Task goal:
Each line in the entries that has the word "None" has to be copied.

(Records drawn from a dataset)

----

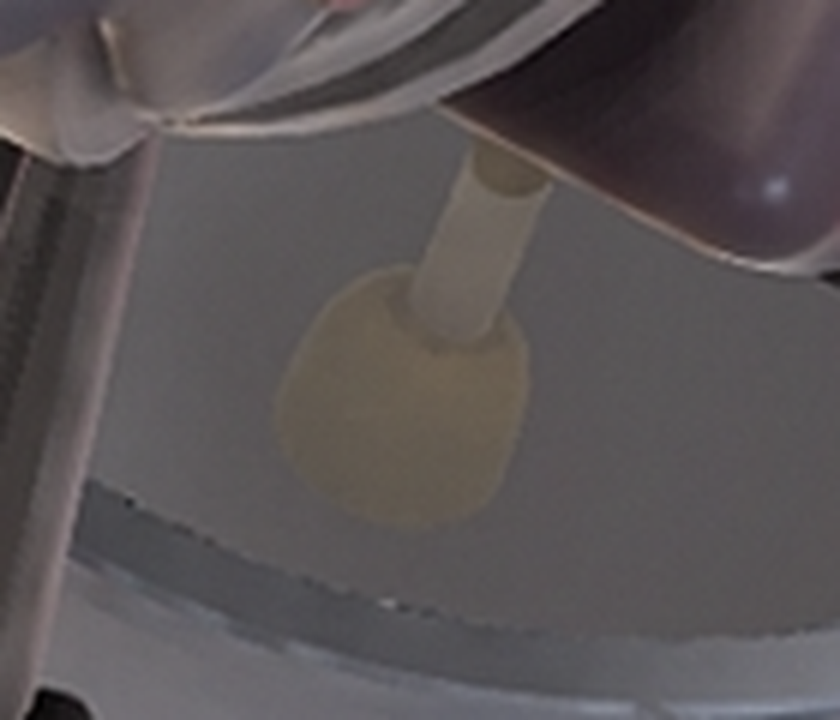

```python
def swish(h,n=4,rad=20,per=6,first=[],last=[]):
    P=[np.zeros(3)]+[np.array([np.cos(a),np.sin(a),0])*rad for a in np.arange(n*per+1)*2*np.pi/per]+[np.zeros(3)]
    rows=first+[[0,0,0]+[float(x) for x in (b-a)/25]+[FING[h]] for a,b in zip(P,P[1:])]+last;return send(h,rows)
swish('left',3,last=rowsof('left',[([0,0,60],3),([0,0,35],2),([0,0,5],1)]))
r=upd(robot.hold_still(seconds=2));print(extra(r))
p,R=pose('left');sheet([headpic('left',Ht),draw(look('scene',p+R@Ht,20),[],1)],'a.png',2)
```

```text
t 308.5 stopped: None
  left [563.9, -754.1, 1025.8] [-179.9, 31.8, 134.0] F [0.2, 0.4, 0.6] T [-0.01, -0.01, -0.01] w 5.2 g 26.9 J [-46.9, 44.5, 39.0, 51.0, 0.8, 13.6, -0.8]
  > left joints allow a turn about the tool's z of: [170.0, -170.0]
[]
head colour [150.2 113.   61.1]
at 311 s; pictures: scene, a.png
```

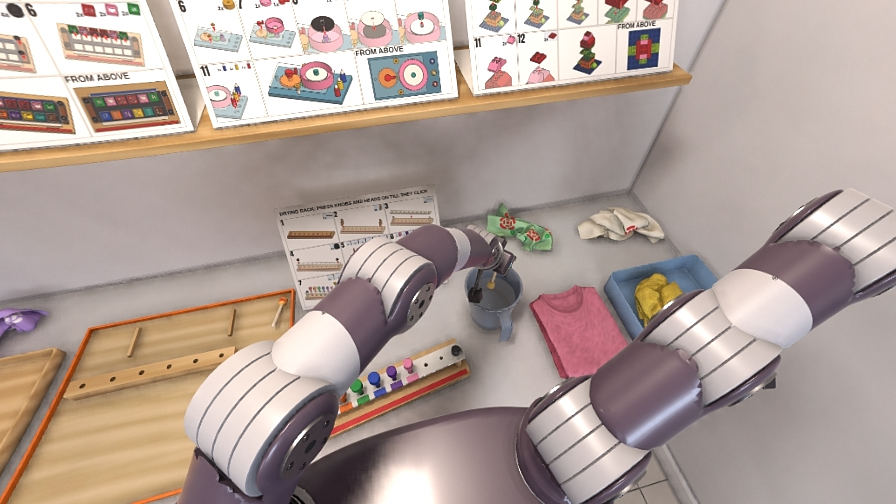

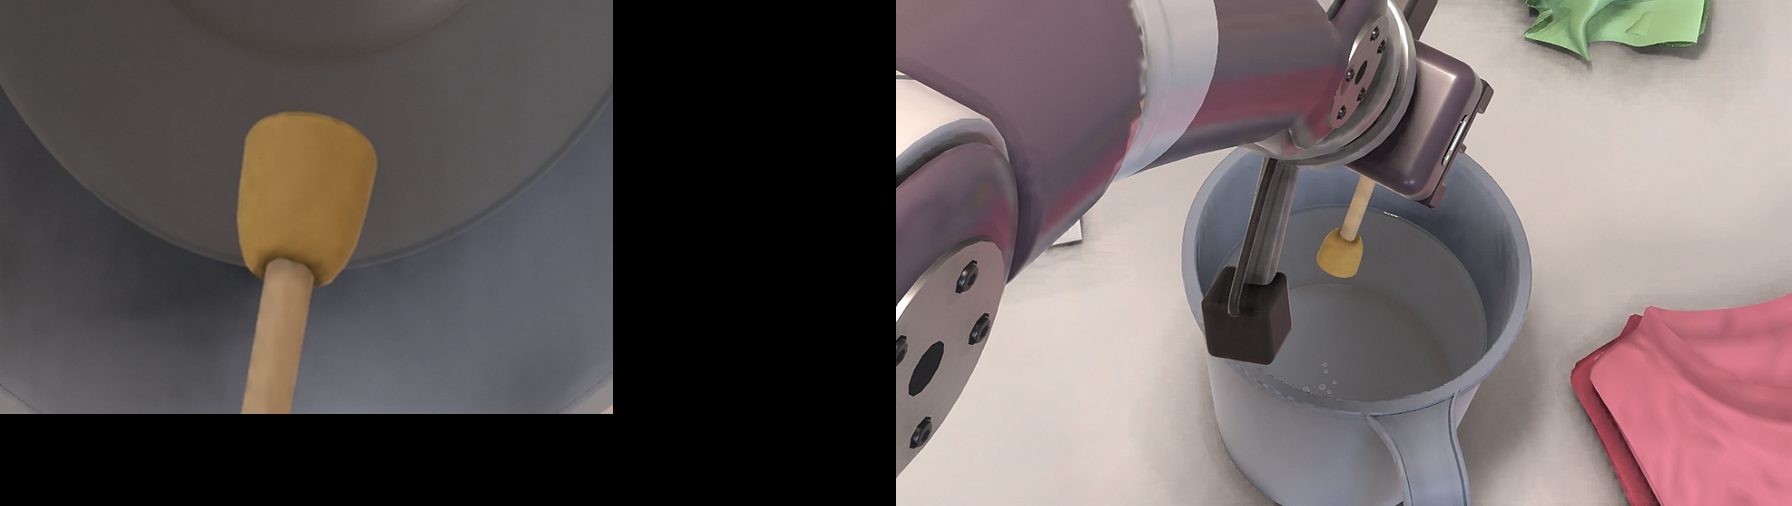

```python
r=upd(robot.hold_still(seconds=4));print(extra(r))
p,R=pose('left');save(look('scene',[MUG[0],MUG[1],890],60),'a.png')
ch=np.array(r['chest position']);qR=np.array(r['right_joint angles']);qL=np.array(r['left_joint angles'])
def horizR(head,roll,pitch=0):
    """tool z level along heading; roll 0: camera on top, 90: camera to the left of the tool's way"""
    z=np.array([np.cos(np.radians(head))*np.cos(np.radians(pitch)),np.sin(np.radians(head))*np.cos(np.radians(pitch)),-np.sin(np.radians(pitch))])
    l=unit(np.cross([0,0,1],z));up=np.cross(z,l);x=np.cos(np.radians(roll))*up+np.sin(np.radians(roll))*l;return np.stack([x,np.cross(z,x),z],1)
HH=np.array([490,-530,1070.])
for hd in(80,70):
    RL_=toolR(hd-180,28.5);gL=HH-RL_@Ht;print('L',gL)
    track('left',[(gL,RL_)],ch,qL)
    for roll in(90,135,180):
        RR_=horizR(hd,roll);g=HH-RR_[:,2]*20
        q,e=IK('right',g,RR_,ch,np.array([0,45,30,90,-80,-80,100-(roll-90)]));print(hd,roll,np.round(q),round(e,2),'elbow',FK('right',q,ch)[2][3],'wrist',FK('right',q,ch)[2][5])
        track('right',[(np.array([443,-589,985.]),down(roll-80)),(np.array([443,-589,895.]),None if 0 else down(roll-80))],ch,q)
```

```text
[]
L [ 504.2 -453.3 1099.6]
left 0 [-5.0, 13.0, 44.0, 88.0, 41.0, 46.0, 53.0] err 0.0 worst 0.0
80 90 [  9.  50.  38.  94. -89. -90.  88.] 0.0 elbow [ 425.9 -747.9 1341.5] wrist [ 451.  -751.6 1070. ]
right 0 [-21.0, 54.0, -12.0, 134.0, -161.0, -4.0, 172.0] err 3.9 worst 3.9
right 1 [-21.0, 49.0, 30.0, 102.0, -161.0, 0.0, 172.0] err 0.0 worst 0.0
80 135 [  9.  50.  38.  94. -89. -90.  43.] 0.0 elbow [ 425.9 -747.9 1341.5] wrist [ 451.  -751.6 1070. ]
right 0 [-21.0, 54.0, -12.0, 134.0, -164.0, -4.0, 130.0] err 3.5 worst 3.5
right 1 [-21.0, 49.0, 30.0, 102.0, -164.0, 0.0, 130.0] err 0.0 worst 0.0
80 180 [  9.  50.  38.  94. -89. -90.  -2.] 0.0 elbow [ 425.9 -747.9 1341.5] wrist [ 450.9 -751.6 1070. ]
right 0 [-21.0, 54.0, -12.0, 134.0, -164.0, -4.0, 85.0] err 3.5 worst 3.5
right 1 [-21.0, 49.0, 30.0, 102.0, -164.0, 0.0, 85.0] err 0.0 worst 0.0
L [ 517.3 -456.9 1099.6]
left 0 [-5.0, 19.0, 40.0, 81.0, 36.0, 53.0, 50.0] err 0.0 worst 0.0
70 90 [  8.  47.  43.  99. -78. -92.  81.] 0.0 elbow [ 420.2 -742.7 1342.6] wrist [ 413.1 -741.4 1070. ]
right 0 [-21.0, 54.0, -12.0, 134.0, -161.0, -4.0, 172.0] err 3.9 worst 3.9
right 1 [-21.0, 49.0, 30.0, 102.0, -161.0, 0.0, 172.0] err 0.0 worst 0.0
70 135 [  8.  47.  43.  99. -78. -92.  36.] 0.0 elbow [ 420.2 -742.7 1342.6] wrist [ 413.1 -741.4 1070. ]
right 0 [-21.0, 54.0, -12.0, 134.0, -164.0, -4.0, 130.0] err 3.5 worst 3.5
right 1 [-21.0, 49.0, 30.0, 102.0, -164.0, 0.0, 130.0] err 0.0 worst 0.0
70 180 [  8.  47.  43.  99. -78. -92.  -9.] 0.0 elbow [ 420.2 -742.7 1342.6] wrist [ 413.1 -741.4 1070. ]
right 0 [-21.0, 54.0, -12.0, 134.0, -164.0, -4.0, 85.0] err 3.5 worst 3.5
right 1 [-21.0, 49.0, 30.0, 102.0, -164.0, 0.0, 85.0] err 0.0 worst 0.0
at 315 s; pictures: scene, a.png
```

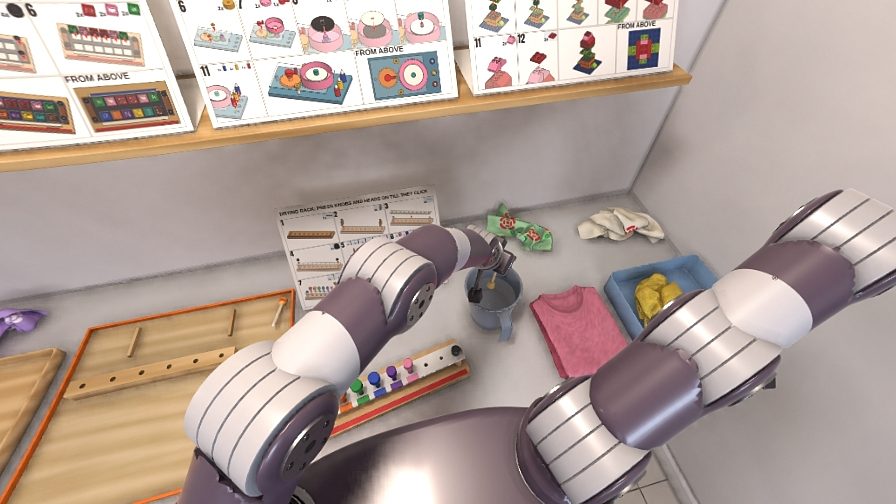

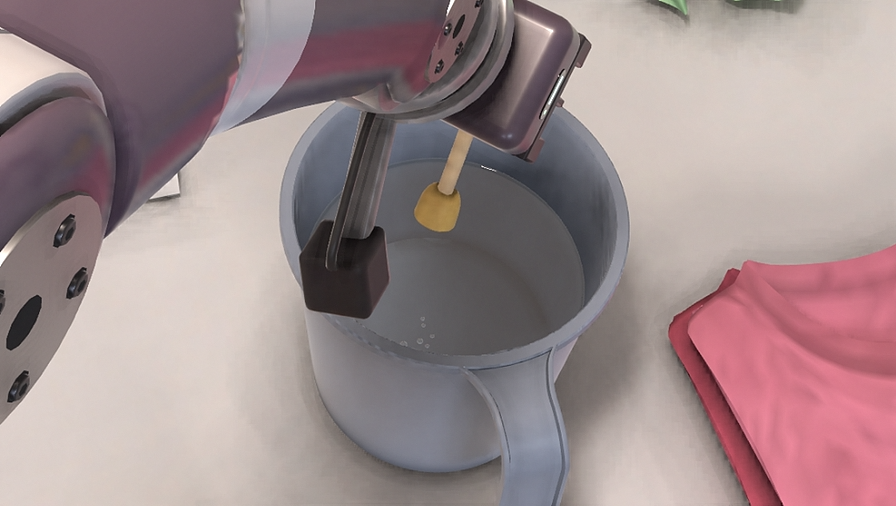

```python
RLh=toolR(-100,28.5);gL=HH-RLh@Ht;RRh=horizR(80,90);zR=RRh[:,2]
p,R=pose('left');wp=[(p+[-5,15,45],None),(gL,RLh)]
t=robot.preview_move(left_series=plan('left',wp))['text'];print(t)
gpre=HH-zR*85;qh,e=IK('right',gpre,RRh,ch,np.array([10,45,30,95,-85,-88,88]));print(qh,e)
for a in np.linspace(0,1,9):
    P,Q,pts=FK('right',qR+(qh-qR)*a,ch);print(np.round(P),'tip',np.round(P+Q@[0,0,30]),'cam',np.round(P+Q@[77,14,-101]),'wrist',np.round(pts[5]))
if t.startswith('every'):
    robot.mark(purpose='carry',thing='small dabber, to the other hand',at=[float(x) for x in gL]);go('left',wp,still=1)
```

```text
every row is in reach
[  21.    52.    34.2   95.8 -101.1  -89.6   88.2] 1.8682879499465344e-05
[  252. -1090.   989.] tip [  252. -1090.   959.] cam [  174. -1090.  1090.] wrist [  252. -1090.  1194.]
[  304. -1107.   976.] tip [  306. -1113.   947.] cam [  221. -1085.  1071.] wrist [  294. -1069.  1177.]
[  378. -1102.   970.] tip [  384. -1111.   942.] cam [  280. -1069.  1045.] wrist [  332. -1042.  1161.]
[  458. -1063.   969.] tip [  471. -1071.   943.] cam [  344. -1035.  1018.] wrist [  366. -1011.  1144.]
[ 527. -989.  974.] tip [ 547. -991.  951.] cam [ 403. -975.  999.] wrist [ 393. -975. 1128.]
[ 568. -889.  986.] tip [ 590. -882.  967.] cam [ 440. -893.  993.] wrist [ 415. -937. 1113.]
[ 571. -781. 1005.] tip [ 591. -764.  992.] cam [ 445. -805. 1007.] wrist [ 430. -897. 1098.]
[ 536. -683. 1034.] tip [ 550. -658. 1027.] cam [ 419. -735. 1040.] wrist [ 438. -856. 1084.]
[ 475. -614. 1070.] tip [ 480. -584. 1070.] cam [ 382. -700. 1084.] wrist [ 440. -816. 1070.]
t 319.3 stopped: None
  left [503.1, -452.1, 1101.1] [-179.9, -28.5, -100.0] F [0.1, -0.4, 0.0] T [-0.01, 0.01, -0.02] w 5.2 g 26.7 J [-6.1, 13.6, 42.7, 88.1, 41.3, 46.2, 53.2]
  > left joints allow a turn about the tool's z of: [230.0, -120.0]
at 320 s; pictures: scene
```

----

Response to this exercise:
t 308.5 stopped: None
        track('right',[(np.array([443,-589,985.]),down(roll-80)),(np.array([443,-589,895.]),None if 0 else down(roll-80))],ch,q)
p,R=pose('left');wp=[(p+[-5,15,45],None),(gL,RLh)]
t 319.3 stopped: None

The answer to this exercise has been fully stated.